Acordei no dia seguinte com Bliss abrindo a porta do quarto, carregando uma bandeja de comida com uma aspirina e água, assim como fez na época em que eu saia constantemente com Vanessa.

Bliss é um robô, um androide, então não pode dizer que estava decepcionada comigo ou com as minhas escolhas, entrou e saiu sem acordar Jason, que continuava a dormir em sono profundo.

Comecei a me mover e percebi que havia algo me parando, uma mão, era Jason.

O seu braço estava sobre o meu pescoço quase me sufocando e ele ocupava a maior parte da cama; pelo menos ele não chutava.

Eu estava sendo empurrada para fora de minha própria cama ainda tendo que sentir o cobertor ser arrancado de mim por ele estar com calor.

Homens são todos iguais.

Senti algo vibrando; deveria ser o celular de Jason que estava no bolso de sua calça, contudo não aparentava que a vibração o faria acordar.

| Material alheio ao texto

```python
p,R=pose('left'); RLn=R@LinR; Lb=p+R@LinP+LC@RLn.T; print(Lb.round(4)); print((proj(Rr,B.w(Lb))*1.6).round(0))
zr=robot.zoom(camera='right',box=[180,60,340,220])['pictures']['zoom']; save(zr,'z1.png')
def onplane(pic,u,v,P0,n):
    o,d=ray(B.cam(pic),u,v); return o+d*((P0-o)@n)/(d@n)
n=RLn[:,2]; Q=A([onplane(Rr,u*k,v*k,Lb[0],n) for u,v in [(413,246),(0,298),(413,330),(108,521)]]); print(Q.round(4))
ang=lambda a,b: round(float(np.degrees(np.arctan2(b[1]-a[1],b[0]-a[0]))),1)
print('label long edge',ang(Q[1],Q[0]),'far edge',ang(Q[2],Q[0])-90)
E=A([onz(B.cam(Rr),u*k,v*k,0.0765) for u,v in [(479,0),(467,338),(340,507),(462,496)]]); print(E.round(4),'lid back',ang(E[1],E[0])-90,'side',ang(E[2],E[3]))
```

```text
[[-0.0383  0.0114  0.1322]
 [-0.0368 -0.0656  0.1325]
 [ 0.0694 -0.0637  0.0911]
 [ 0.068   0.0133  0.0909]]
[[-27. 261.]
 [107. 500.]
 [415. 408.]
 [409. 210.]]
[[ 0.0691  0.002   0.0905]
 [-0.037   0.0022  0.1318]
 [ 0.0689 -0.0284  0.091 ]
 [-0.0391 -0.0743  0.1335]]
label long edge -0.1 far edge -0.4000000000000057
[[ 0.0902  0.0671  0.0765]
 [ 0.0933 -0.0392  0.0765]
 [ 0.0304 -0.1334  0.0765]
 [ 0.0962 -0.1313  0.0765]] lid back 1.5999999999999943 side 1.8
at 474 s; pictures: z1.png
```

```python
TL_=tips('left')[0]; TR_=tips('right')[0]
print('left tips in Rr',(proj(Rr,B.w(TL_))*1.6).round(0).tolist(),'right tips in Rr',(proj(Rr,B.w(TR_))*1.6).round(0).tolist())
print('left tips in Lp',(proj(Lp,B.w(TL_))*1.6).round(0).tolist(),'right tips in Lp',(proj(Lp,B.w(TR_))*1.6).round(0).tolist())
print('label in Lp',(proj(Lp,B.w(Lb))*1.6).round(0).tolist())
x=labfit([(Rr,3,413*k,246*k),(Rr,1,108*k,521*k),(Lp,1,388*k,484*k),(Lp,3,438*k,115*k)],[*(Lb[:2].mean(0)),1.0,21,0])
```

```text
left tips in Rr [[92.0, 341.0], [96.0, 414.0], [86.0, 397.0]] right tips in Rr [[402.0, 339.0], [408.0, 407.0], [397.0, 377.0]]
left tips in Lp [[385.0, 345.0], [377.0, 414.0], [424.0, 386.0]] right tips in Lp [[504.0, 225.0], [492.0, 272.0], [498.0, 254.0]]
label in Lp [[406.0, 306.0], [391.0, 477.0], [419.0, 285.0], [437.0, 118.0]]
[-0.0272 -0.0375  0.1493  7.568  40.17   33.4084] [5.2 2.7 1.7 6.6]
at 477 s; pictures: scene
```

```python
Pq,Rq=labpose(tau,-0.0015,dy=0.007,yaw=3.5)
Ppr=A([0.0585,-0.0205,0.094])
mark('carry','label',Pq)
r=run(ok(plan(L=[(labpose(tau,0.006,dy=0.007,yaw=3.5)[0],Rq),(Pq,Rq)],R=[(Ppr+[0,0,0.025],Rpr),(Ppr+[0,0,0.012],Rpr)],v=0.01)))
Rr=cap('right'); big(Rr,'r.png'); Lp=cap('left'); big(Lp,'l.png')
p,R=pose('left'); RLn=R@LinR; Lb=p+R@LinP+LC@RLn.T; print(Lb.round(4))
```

“Olhei o meu celular, reconheci o número de William me ligando e ignorei. Deixei tocar até cair na caixa de mensagens, porém ele não deixou nenhuma, apenas desligou.”

Coloquei e retirei a minha mão com suavidade e delicadeza, para que ele não sentisse nada que o fizesse acordar assustado.

— Alô? — sussurrei ao perceber que era o telefone da casa dele, pois estava escrito na tela Gutcher, o nome de seu pai.

— Alô? Quem fala? — era a voz de uma mulher, talvez a sua madrasta.

Soube que a mãe dele o havia abandonado e desaparecido em um madrugada em uma embarcação que ia ao continente, o deixando apenas com o pai, algo extremamente incomum.

Ninguém deixava a ilha.

— Elisabeth... — eu respondi receosa.

— Elisabeth — ela sussurrou algo para alguém.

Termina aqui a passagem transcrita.